Court Opinion

ID: 1283192
Source: CourtListenerOpinion
Date Created: 2013-10-30 05:20:45.491879+00
Date Added: 2024-06-11T09:21:50.317381
License: Public Domain

215 Ga. 183 (1959)
109 S.E.2d 588
SPENCER
v.
THE STATE.
20498.
Supreme Court of Georgia.
Argued June 8, 1959.
Decided July 8, 1959.
Ben F. Smith, Albert Adair, for plaintiff in error.

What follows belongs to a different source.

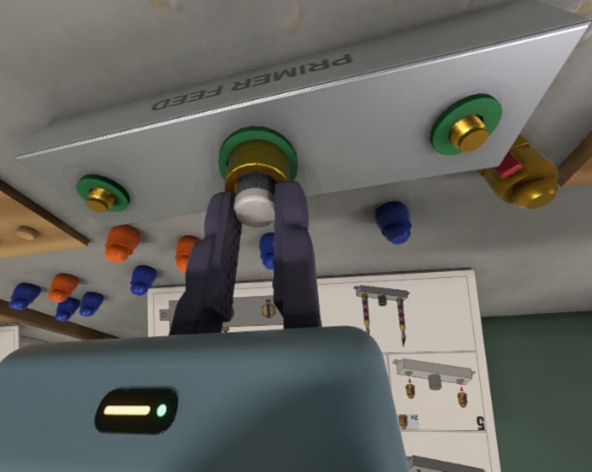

Luther C. Hames, Jr., Solicitor-General, Eugene Cook, Attorney-General, Rubye G. Jackson, Deputy Assistant Attorney-General, contra.
DUCKWORTH, Chief Justice.
Nathaniel Spencer was indicted, tried, and convicted in Cobb Superior Court of murder, and the jury failed to return a recommendation for mercy. Thereafter, the defendant filed a motion for new trial which was subsequently amended and, after a hearing, denied. The exception is to that judgment. Held:
1. Justifiable homicide being a substantive and affirmative defense placed in issue by the evidence, and the court having failed to charge, either in specific or general terms, that it was the duty of the jury to acquit the defendant if they believed the defendant justified from the evidence, the court erred in failing to thus charge, and a new trial must be granted. Waller v. State, 102 Ga. 684 (1) (28 S. E. 284); Fountain v. State, 207 Ga. 144 (3) (60 S. E. 2d 433); Boyd v. State, 207 Ga. 567 (3) (63 S. E. 2d 394).
2. Examination of special grounds 1, 2, 3, 4, and 5 fails to disclose any error committed, hence these grounds are completely without merit.

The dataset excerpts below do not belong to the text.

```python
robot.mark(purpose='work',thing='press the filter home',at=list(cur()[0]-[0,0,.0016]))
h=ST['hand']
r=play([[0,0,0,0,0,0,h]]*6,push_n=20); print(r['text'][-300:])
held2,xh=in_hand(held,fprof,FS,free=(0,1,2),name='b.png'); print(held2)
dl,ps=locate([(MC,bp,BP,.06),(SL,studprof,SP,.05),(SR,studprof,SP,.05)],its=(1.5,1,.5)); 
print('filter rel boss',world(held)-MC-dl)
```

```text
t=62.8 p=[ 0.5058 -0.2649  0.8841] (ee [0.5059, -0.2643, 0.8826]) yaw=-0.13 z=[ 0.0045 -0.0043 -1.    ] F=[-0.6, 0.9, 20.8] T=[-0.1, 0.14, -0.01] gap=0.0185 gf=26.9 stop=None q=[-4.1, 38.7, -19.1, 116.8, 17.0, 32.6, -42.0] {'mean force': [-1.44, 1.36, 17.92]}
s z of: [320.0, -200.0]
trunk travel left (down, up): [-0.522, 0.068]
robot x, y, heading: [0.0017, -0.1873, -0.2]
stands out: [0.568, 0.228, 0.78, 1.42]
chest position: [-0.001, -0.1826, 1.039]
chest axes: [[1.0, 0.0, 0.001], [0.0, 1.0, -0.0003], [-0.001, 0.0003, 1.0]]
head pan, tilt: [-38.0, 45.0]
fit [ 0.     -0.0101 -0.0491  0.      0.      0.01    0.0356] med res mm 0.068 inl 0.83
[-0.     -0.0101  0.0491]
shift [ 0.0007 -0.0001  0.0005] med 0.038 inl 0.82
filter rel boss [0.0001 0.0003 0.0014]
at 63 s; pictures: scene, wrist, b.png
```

3. The ruling in headnote 1 ordering a new trial renders unnecessary *184 any ruling on the ground based upon newly discovered evidence.
4. The evidence was sufficient to support the verdict, and the general grounds are without merit. For the reason stated in headnote 1 the judgment excepted to is
Reversed. All the Justices concur.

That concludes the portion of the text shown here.